When I turned 25, I asked myself a question: “When was the last time I didn't have my shit together?”
If you ask my friends and one-night stands from college, you'll find the answer hiding behind freshman and sophomore years. Beyond those formative years of binge drinking, eating, and loving – I am always controlling myself.
To no one's surprise, "controllers" are generally born from navigating through strict and unstable households, so this level of always having my shit together isn't an inherent trait. I never considered myself a risk-taker because I refuse to see the point of potentially failing. So, I keep everything tidy and clean in life, without a single layer of dust on anything I touch.
However, once everything in my life started to feel like a task to complete instead of a memory to fulfill, I knew I needed to make some changes. Last winter, I decided that in the summer I’d move to New York and live alone for the first time. Though I packed a CVS-length receipt of preconceptions with me, it never deterred the feeling of achieving a dream I've had for so long I don’t even remember when it started.
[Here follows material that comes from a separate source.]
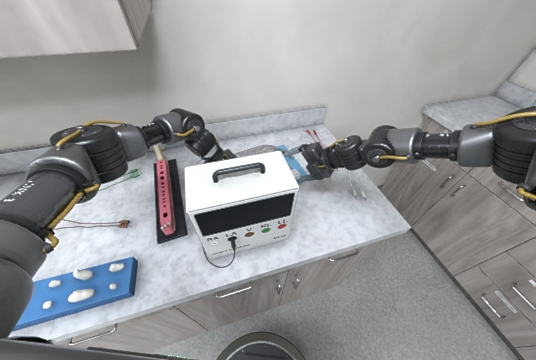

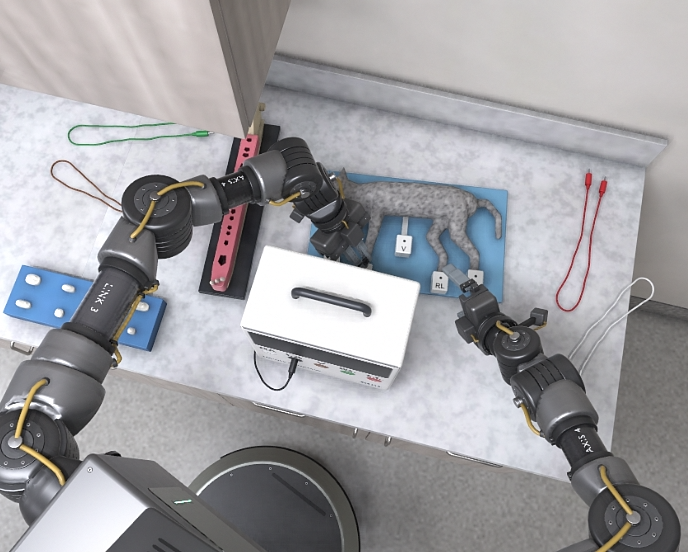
I took a risk (one of many I hope) and moved to the city on a hot summer day in July. In this, I’m learning that moving is messy. Moving to the city is messy—physically and emotionally. This new territory of thinking made a couple of things clear after a week of living alone in my cute little third-floor walk-up by the East River.
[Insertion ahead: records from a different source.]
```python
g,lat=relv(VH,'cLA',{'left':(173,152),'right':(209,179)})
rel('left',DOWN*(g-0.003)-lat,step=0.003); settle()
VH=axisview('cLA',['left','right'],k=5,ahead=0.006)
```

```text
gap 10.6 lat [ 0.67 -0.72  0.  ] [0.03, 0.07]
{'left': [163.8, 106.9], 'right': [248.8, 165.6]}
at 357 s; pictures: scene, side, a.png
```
One, I didn’t need my bedding and living room furniture organized before roaming my neighborhood, joint in hand, humming to HONNE’s remixes. Two, I didn't need a fully stocked fridge of Trader Joe’s groceries and cookware before I could enjoy my first meal in my kitchen. Three, I didn't need a standing desk before I could write a single line of poetry already etched in the lines of my palms.
E.B. White said something that I resonate with but, at the same time, am mortified by the accuracy. "A writer who waits for ideal conditions under which to work will die without putting a word on paper."
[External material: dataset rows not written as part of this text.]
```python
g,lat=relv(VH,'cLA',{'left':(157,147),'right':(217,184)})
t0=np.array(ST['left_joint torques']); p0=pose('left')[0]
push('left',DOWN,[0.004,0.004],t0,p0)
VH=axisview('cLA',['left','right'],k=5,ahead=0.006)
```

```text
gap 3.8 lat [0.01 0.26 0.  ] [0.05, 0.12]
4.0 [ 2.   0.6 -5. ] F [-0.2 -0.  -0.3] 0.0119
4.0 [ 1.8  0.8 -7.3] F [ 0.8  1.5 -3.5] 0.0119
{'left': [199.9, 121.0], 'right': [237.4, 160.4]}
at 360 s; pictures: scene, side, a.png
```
For a while, in this 400-something-square-foot apartment, I thought I needed perfection in my home before I could create experiences in it—before I could feel like writing again. And when I stopped needing perfection in writing and in moving, I sought out reason. I vigorously looked for a reason to spring into action, to find purpose in this decision to live in New York.
I didn’t move to the city for a job, family, or lover.
I moved because I thought about a young girl with curly black hair who was always taking a second glance at people’s apartment windows. She noticed how each window had a different light: moods of pink, green, yellow, orange, and blue. She wondered who the people were behind those windows, who they were coming home to, and what they were doing with all those lights on.
Reflections of those lights danced in her eyes as she dreamt that one day, she’d have a window of her own—a window with lights projecting through the glass, causing a chain of innocent curiosity from others down below where they too glanced at her place before passing by.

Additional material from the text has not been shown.